(1) Other than the account representatives directly involved in a transaction, no party holding confidential or privileged information on a compliance instrument may trade that compliance instrument, disclose the information or recommend that another party trade the compliance instrument, except if the party has reason to believe that the information is known to the public or to the other party in the transaction. However, the party may disclose the information or recommend that another party trade the compliance instrument if the party is required to disclose the information in the course of business, and if nothing leads the person to believe that the information will be used or disclosed in contravention of this section.
(2) No party prevented from trading compliance instruments pursuant to subsection (1) of this section may use the confidential or privileged information in any other way, unless the party has reason to believe that the information is known to the public. In particular, the party may not carry out operations on futures contracts or other derivatives within the meaning of the Commodities Exchange Act, 7 U.S.C. Chapter 1 involving a compliance instrument.
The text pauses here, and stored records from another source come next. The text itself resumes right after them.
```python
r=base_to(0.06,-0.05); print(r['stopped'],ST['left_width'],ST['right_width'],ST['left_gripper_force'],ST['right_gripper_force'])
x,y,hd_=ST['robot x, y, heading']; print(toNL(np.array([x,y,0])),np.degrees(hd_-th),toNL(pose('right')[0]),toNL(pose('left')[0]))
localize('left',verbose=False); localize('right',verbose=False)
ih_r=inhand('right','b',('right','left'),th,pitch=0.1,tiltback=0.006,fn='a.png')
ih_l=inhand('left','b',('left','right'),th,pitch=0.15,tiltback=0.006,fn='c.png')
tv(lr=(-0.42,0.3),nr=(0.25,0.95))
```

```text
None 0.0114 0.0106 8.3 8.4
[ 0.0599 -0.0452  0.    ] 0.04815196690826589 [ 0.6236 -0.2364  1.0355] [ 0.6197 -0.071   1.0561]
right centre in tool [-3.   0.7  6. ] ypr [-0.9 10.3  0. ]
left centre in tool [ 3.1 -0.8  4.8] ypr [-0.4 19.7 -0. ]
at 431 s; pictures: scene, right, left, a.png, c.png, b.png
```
(3) A party with knowledge of material order information may not carry out or recommend that another party carry out a transaction involving a compliance instrument, or disclose the information to any other party except if:
(a) The party has reason to believe the other party is already aware of the information;
(b) The party must disclose the information in the course of business, and nothing leads the party to believe that it will be used or disclosed in contravention of this section; and
(c) The party carries out a transaction involving the compliance instrument concerned by the information in order to perform a written obligation that the party contracted before becoming aware of the information.
(d) For the purposes of this section, material order information is any information concerning an order to buy or an order to sell a compliance instrument that could have a material impact on the price of a compliance instrument.
(4) False or misleading information.
(a) No party may disclose false or misleading information or information that must be filed pursuant to this chapter before it is filed, in order to carry out a transaction.
(b) For the purpose of this section, false or misleading information is any information likely to mislead on an important fact, as well as the simple omission of an important fact; an important fact is any fact that may reasonably be believed to have a material impact on the price or value of a compliance instrument.
[Statutory Authority: RCW
70A.65.220. WSR 22-20-056 (Order 21-06), § 173-446-440, filed 9/29/22, effective 10/30/22.]